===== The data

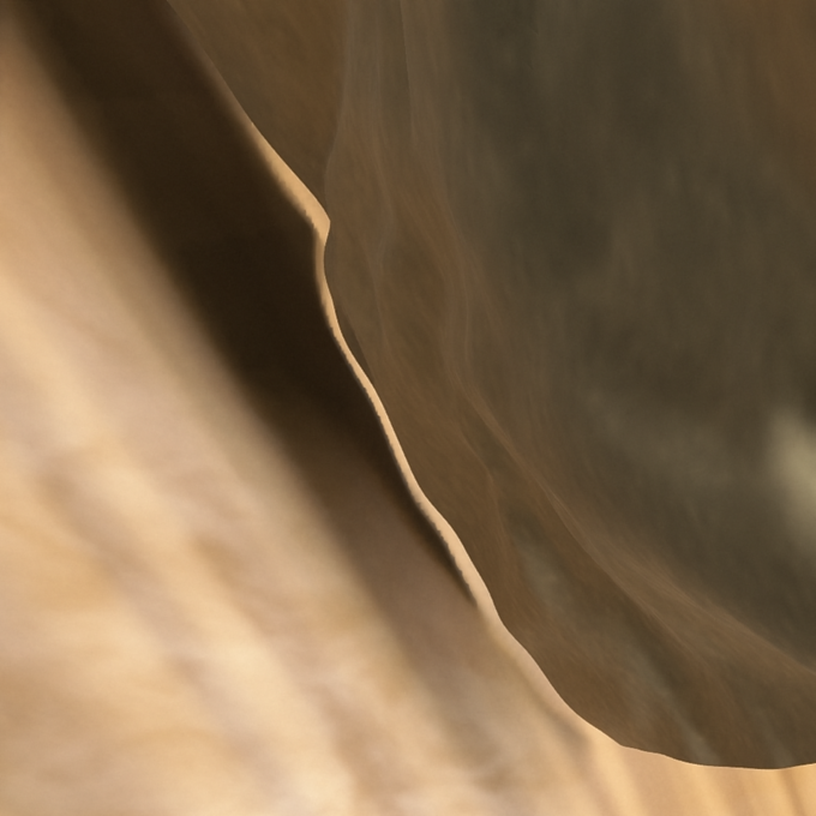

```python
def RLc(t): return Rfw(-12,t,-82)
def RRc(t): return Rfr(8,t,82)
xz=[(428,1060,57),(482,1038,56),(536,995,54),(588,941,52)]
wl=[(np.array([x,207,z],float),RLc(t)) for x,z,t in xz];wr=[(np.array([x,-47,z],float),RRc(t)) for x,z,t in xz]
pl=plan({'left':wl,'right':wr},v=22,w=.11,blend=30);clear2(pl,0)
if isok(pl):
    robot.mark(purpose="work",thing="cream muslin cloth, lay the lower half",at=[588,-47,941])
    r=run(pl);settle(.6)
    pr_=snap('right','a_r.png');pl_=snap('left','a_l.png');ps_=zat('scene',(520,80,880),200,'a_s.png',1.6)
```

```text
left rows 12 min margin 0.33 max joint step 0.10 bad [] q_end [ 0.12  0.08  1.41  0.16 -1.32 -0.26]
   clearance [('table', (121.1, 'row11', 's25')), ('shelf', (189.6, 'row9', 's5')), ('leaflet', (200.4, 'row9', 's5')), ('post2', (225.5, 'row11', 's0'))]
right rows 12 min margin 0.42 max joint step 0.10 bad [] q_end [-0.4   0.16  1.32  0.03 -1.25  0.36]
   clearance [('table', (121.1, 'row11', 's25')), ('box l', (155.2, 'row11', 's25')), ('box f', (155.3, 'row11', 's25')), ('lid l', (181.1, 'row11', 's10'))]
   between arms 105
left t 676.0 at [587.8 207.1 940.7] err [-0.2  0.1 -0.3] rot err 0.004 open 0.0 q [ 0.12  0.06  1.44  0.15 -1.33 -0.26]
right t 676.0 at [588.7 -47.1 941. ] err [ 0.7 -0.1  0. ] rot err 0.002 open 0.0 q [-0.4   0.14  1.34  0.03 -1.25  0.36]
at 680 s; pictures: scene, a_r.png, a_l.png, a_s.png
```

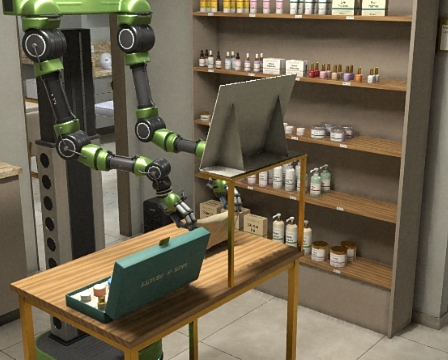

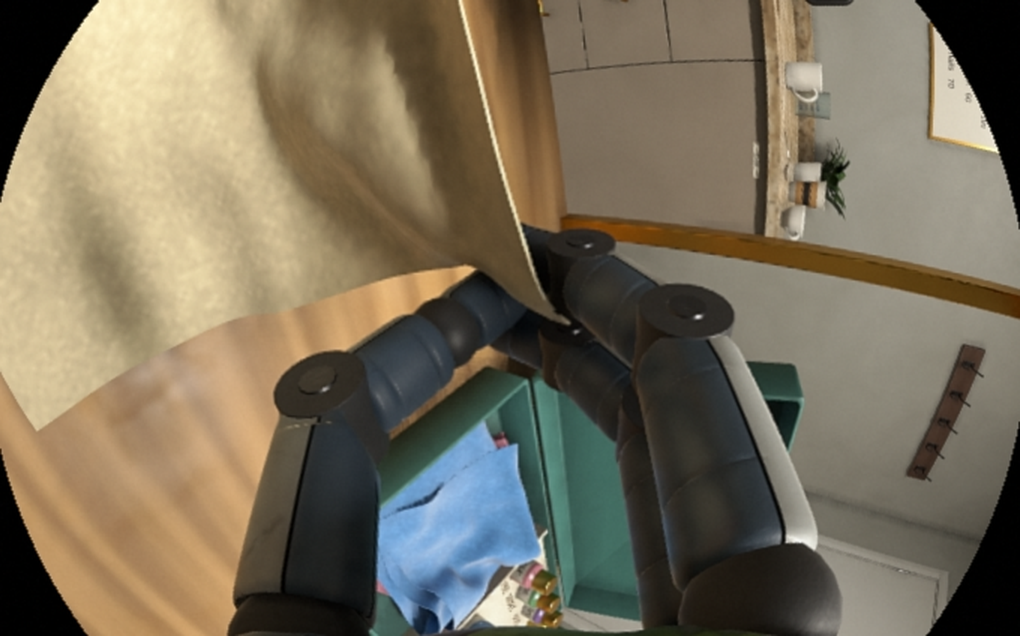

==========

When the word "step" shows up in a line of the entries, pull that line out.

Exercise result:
left rows 12 min margin 0.33 max joint step 0.10 bad [] q_end [ 0.12  0.08  1.41  0.16 -1.32 -0.26]
right rows 12 min margin 0.42 max joint step 0.10 bad [] q_end [-0.4   0.16  1.32  0.03 -1.25  0.36]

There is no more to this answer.